Он замолчал, понимая, что разговаривать со мной на эту тему бесполезно. Уже в полном молчании выпил кофе, к бутербродам даже не прикоснулся. А музыка не успокаивалась, мне казалось, что она пытается выгнать Саватеева из моего дома. Я видела, как на его лице появилась гримаса боли, а руки отчаянно сжали виски. Видимо, у Славика заболела голова. Он сжал зубы и даже застонал тихо.
Мне стало его жалко. Куда ему тягаться с Ником! Мой скрипач и не из таких, как Саватеев, жилы умеет тянуть. Я уже не сомневалась, что в его музыке есть что-то такое, что подчиняет людей, вытаскивает на белый свет все их жалкие и тщательно скрываемые пороки и недостатки. Он играл не на струнах, а на человеческих слабостях, заставляя людей быть самими собой.

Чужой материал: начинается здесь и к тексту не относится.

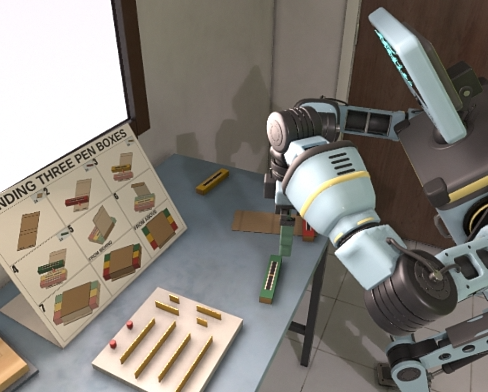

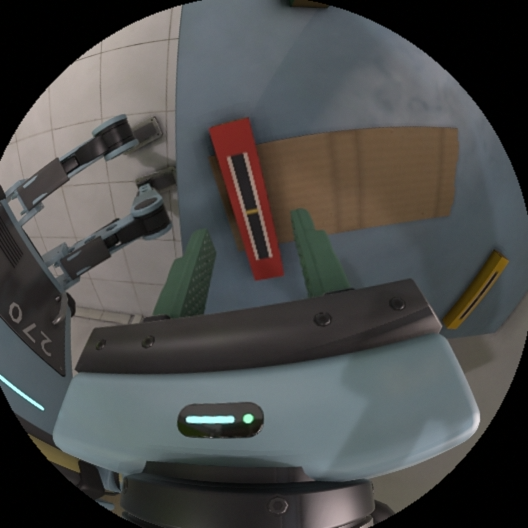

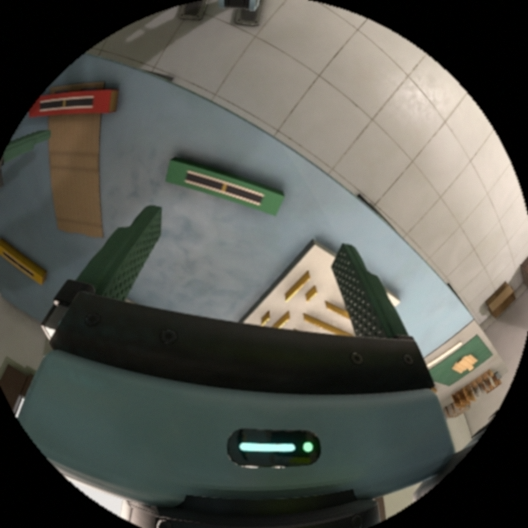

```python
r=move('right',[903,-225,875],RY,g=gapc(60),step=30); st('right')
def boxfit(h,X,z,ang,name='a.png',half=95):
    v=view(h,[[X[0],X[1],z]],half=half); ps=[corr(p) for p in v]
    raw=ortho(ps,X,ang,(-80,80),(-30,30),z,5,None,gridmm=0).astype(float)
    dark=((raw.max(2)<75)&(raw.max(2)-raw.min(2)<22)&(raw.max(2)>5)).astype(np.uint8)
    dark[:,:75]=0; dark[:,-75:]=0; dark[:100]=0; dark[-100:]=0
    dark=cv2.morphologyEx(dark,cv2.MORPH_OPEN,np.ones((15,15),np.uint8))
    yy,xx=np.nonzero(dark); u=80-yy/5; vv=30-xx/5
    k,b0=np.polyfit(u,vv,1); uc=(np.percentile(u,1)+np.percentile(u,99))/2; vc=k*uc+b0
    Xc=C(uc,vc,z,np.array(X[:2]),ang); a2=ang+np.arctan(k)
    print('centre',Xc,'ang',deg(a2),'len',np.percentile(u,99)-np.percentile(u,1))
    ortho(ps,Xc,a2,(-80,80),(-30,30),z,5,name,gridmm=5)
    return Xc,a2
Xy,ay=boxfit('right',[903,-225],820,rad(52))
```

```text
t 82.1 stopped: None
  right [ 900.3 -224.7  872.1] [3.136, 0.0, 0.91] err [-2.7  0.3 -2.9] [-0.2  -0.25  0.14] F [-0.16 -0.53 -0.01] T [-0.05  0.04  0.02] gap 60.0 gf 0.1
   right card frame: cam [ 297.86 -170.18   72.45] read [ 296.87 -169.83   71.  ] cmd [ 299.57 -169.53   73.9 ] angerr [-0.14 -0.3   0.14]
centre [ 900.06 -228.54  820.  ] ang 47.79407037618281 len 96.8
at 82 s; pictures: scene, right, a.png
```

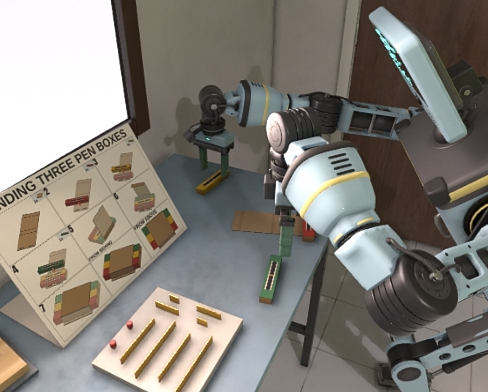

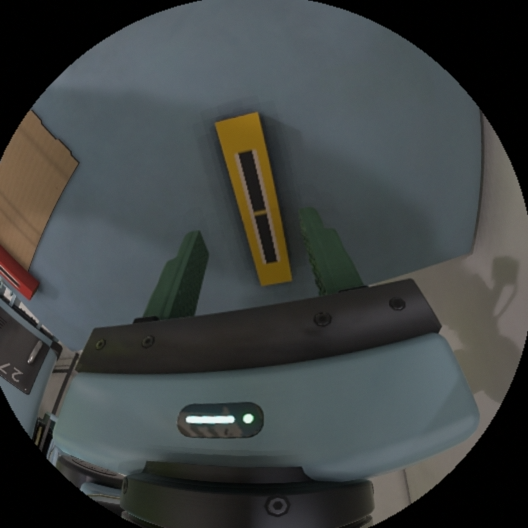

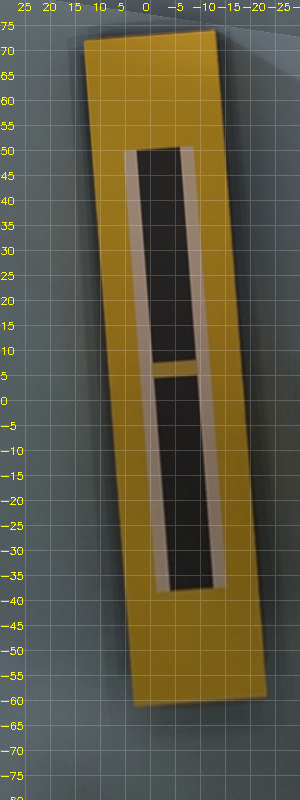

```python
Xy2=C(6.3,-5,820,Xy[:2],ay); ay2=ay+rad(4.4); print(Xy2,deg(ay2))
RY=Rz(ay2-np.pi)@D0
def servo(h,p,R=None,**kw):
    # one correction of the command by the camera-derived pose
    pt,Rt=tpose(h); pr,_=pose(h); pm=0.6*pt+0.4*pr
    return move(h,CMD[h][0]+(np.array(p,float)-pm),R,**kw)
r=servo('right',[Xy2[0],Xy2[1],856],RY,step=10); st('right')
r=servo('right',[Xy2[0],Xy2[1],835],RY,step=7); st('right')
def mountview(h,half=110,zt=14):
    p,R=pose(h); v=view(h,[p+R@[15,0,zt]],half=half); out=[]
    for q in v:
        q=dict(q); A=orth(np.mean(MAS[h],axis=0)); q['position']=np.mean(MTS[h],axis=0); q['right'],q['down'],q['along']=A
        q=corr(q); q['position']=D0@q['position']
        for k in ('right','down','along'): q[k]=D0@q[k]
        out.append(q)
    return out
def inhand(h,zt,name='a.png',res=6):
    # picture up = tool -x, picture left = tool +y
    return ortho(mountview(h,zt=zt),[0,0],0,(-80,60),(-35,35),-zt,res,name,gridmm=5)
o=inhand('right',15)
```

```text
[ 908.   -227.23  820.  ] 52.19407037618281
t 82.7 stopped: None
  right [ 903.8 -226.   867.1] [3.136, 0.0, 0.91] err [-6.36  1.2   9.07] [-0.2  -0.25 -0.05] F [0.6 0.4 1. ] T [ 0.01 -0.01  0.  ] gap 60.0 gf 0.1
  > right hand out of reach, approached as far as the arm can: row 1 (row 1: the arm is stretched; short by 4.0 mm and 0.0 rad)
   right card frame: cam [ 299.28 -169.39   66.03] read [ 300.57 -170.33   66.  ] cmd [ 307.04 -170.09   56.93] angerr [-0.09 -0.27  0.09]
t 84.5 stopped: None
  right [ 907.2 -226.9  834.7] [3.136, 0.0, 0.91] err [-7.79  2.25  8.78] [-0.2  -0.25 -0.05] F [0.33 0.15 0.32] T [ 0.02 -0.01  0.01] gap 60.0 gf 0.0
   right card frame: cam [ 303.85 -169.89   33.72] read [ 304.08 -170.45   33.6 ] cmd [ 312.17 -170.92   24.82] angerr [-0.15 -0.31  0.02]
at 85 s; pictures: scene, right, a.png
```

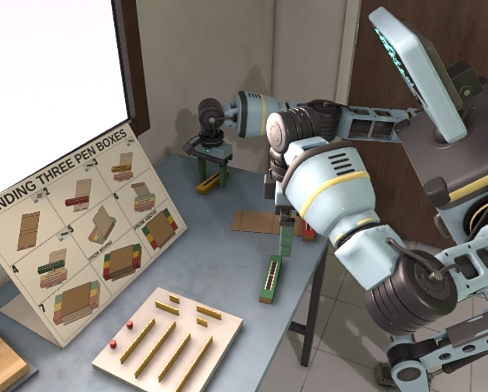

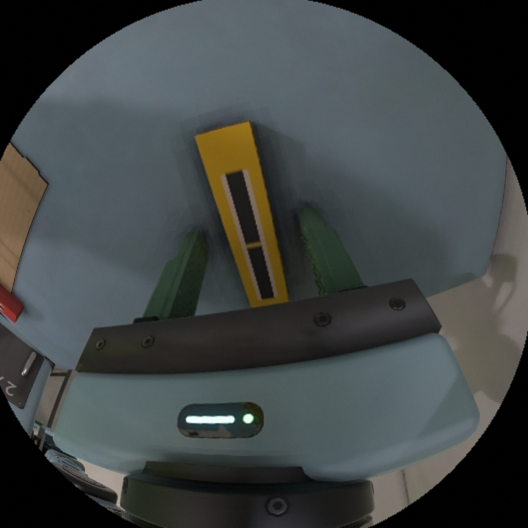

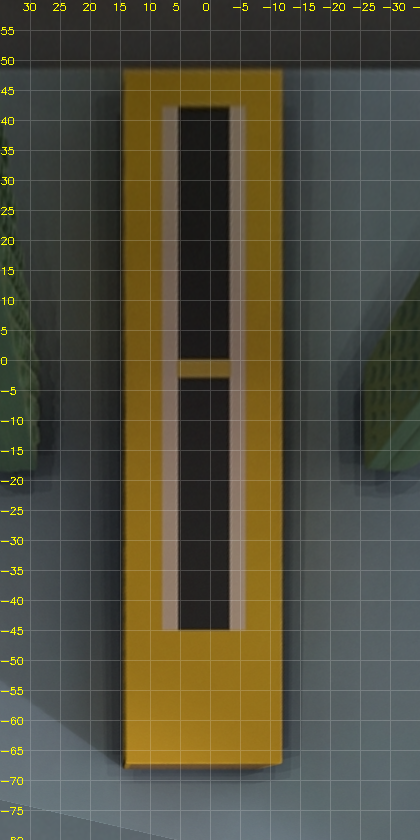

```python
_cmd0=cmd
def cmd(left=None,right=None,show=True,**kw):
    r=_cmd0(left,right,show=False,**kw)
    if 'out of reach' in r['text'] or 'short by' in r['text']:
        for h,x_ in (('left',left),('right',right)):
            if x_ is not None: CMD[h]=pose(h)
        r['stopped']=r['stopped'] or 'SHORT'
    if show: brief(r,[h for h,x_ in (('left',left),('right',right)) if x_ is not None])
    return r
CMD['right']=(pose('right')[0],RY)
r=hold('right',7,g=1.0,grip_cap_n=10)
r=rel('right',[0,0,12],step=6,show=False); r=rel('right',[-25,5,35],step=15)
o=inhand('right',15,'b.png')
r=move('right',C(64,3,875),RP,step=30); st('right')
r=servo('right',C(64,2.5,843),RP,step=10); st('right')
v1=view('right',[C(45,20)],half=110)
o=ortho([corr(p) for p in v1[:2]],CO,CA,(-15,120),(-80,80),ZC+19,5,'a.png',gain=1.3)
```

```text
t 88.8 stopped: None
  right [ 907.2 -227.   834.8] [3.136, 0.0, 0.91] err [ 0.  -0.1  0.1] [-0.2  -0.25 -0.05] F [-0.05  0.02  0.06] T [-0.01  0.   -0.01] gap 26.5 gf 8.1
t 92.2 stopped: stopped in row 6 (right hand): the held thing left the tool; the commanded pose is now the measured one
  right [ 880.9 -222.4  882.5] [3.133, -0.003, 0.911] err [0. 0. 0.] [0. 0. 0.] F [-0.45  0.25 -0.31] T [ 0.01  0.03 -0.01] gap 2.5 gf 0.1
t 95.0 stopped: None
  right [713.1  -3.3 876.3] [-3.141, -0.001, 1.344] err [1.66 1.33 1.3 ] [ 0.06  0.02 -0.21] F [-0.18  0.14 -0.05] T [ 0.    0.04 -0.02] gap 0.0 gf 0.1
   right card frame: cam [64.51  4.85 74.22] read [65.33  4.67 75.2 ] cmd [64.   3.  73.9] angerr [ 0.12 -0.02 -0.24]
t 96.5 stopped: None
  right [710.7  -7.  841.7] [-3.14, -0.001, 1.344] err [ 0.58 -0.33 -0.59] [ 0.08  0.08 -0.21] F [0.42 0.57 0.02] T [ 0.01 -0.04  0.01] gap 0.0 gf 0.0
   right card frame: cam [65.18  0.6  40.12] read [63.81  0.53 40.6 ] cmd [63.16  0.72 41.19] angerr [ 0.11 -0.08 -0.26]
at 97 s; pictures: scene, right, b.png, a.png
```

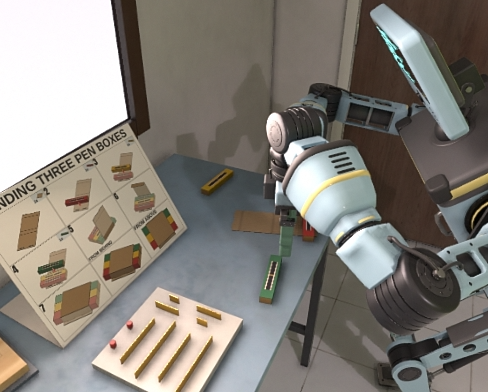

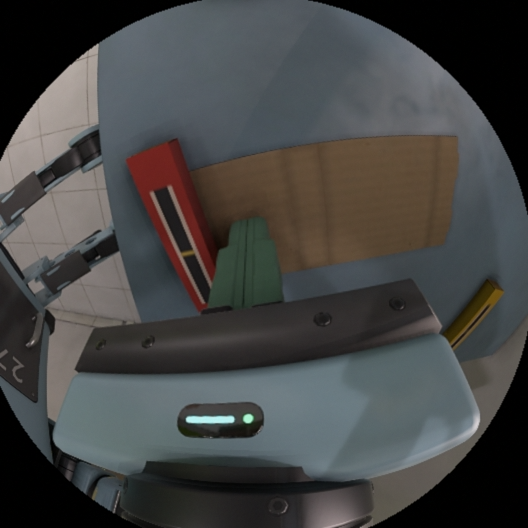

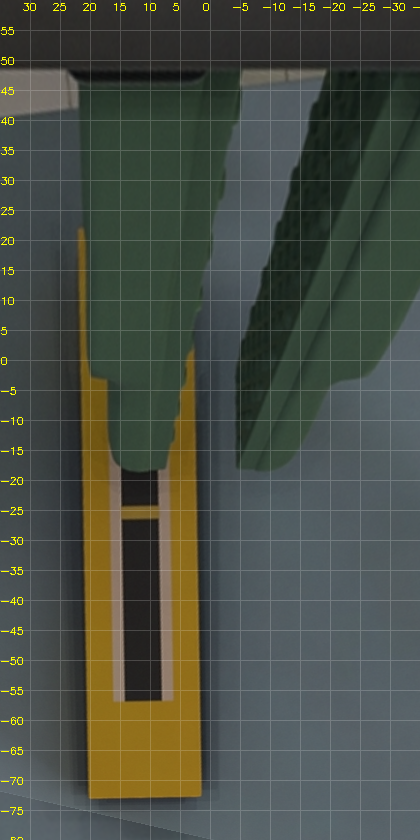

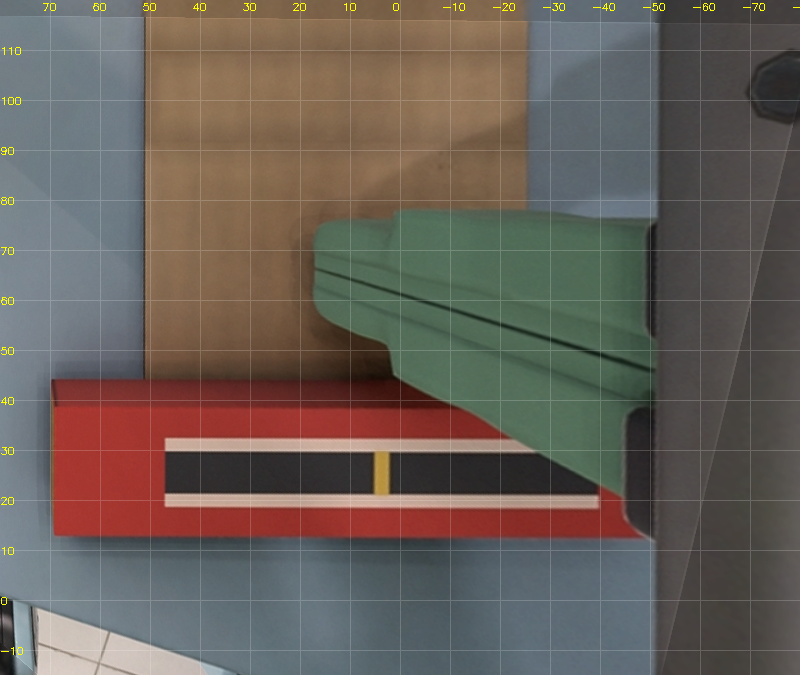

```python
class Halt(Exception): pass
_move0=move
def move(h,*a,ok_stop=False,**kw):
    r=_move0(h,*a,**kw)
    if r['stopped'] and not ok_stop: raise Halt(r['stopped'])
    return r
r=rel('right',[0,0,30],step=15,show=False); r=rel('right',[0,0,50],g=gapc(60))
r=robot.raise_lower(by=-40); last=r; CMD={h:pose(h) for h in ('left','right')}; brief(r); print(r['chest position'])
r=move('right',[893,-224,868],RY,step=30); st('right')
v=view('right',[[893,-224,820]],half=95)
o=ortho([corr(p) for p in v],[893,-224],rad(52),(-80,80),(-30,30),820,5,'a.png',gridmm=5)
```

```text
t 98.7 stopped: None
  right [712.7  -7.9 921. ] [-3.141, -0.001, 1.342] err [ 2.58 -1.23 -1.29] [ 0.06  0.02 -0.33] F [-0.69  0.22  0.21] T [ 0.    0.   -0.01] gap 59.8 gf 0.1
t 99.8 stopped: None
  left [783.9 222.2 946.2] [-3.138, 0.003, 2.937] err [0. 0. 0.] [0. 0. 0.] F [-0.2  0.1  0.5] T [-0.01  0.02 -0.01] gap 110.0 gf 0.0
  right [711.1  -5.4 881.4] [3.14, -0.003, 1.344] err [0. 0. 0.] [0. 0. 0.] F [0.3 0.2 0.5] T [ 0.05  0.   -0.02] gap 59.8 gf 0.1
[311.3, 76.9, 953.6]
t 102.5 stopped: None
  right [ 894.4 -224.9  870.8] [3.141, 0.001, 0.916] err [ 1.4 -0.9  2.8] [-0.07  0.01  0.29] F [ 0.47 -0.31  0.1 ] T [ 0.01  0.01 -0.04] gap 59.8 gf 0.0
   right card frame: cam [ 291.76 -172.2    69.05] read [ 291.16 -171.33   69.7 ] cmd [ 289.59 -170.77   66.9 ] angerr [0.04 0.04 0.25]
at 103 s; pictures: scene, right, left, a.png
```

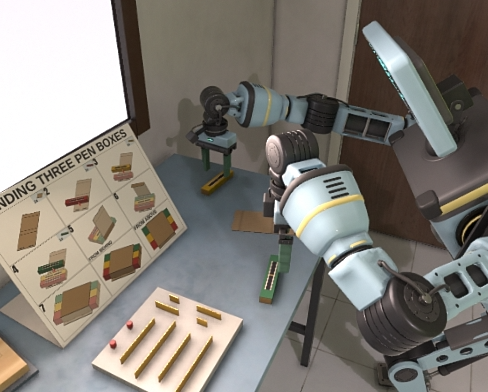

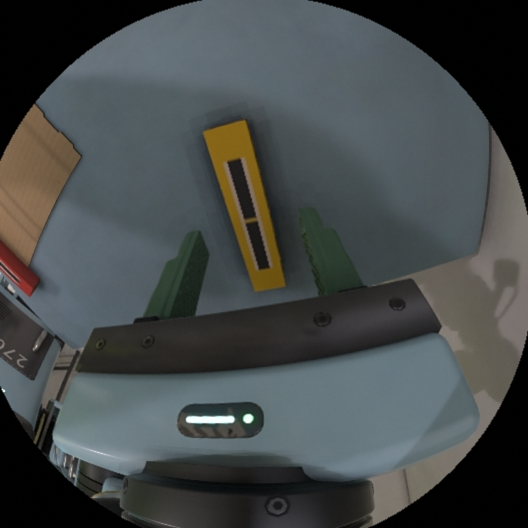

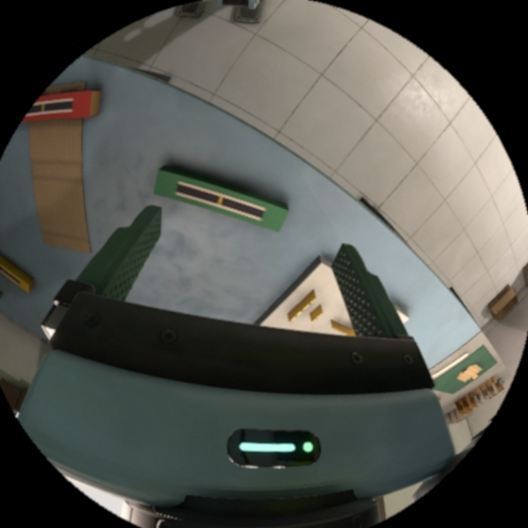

Славик резко поднялся и направился к двери, забыв даже про конспекты. Я напоминать не стала, ждала, когда же он, наконец, избавит меня от своего общества. Как же все неудачно получилось. Сколько раз я, поднимаясь или спускаясь по лестнице, ждала, что встречусь с Ником. И мне не в чем было бы себя упрекнуть, потому что это была бы случайная встреча. Но ни разу мне не повезло. А тут, как назло, в самый неподходящий момент. Он теперь, наверное, будет думать, что Саватеев — мой парень. Я вспомнила его жесткий презрительный взгляд, и на душе стало совсем паршиво.
Уже в подъезде, перед тем как я закрыла за ним дверь, Славка обернулся и тихо, но ясно произнес:
— Мне жаль, что я ничем не могу тебе помочь.
— Я в помощи не нуждаюсь, — ответила я раздраженно.
— Видела бы ты себя, — сказал он, — еще как нуждаешься. Жаль только, что ты никому не позволишь тебе помочь.
— Обойдусь без скорой психологической помощи. А ты выброси это из головы, ты слишком много понапридумывал.
— Я был бы рад, если бы это было так. Но я не слепой.